Como zorrino, el bicho huele mal. Él lo ignora o no lo sabe. Habla como un seductor Charles Boyer. En la casa de un perfumista, queda encerrado con una gata negra a la que, por accidente, se le dibuja una línea blanca en la espalda. Pepé la persigue, la acosa, la trata de enamorar de todas las maneras. La encierra, le grita, la acaricia, finge un suicidio (escena que Cartoon Network eliminó hace unos años) y, en un accidente, la gata cae en un balde con agua. No solo se le despinta la raya, sino que, además, se resfría. Entonces se invierten los roles: ella lo encierra, lo acosa y lo persigue.
En todos sus cortos Pepé Le Pew es un alienado, un fanático que no entiende sus limitaciones, como le sucede a todos los grandes personajes de Jones, empezando por el Coyote (incapaz de comprender su propia torpeza), el Daffy de los ’50 en adelante (que tiene pretensiones por encima de su talento), o ese perro que solo quiere ser adoptado, Charlie Dog, que destroza la paciencia del cerdito tranquilo y burgués Porky. La gracia del asunto es que el espectador se identifica con la gata (o gato, porque nunca sabemos el género: solo Pepé asume que es una dama) y Pepé es un agente del mayor de los horrores: la pesadez intensa que no conoce límites. Es un denso, un plomo absoluto al que Jones y Maltese tratan con absoluta ironía.
Pepé no es parte de la “cultura de la violación”. Siempre pierde y cae en el ridículo.
Es decir: Pepé no es parte de la “cultura de la violación”, por dos razones. La primera, no existe absolutamente nada que pueda definirse como “cultura de la violación”, es simplemente una etiqueta sensacionalista con tufillo académico. La segunda: Pepé siempre pierde y cae en el ridículo. Hay dos finales clave en sus no más de nueve cortos: sigue persiguiendo ad aeternum al objeto de su afecto o es perseguido por él. En el primer caso, Jones nos muestra que la cacería sexual es un horror, y los finales (planos que muestran corazones, siempre) constituyen chistes de humor negro. En el segundo, que Pepé es nada más que jarabe de pico, un histérico incapaz de hacerle frente a la realidad. Un cobarde.

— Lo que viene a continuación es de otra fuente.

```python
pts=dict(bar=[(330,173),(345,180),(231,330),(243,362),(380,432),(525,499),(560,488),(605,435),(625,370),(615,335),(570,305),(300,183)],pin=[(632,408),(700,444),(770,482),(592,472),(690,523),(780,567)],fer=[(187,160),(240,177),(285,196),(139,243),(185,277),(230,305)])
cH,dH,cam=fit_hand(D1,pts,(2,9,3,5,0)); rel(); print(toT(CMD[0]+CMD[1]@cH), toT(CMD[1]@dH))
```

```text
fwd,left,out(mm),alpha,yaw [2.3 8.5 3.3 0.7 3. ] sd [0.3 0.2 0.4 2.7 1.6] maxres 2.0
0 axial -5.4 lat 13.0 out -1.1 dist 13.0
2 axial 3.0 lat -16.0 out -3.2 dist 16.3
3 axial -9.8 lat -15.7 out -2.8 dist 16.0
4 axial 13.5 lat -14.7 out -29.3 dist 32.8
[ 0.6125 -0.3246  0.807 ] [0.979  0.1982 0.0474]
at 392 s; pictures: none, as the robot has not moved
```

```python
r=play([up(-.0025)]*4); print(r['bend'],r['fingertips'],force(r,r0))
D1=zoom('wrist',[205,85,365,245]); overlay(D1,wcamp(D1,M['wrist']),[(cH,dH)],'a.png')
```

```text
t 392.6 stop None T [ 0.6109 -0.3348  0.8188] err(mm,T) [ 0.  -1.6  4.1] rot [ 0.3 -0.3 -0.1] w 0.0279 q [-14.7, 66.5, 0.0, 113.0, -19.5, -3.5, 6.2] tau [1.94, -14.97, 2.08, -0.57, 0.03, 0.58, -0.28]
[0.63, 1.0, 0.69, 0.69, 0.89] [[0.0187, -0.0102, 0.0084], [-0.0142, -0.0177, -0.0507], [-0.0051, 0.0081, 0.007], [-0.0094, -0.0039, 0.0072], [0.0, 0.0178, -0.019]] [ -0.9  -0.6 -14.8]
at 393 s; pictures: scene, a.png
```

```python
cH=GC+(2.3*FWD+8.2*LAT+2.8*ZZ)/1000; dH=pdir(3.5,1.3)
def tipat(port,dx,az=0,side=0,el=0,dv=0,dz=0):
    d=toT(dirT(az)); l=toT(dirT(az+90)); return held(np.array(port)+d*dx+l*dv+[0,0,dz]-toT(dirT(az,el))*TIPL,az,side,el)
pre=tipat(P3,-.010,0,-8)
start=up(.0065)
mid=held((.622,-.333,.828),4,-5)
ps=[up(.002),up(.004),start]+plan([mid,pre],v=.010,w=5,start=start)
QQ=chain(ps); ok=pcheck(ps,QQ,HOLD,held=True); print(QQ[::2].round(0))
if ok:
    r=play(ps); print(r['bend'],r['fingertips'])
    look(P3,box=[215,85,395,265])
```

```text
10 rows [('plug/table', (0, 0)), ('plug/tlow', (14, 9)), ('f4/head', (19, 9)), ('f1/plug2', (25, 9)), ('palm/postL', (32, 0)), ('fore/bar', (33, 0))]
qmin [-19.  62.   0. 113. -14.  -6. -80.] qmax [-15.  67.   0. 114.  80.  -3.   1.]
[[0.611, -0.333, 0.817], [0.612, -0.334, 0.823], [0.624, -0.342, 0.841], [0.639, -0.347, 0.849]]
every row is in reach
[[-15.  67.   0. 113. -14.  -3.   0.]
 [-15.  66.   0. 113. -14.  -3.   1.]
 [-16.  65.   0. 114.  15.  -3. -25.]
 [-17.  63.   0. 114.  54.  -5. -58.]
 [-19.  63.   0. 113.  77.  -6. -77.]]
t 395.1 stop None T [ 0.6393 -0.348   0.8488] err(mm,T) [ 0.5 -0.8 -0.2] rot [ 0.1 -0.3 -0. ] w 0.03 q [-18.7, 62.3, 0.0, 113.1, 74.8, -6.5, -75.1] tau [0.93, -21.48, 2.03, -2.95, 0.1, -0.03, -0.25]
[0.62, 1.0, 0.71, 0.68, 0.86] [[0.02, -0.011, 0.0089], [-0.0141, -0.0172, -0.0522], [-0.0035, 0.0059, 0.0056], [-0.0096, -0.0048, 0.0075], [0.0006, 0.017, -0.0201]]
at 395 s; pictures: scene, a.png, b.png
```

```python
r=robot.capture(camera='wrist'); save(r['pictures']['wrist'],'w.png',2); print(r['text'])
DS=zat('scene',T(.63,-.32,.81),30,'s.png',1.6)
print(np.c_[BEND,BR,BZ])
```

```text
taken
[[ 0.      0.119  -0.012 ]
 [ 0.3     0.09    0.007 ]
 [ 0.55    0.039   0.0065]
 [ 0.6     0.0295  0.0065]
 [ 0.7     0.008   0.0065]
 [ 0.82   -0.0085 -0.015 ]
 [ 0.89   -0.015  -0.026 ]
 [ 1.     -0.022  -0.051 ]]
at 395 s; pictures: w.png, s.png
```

Como muchos superficialistas de última generación, Charles M. Blow no hace más que mirar acríticamente. Y como no se ríe, no se pregunta por qué causa gracia. Si lo hiciera, vería que, en última instancia, Jones está, con Pepé, del lado “correcto”. Pero para eso debería admitir la posibilidad del humor, la ironía y, sobre todo, la ambigüedad que puede despertar. Que quizás sí hay algún perverso que piensa las cosas exactamente como él las ve. Pero que también pueden pensarse de otro modo. La cultura de la cancelación es esto: mirada superficial y condena instantánea. Si leyera inglés, Alberto Fernández podría usar el texto de Blow en una futura gira por alguna universidad.
Posdata: hay quien acusa a Pepé de ser racista o discriminador hacia los franceses. Podría decirles que pocos personajes hicieron conocidos París y la cultura popular francesa como don Le Pew. Pero quizás sería inútil.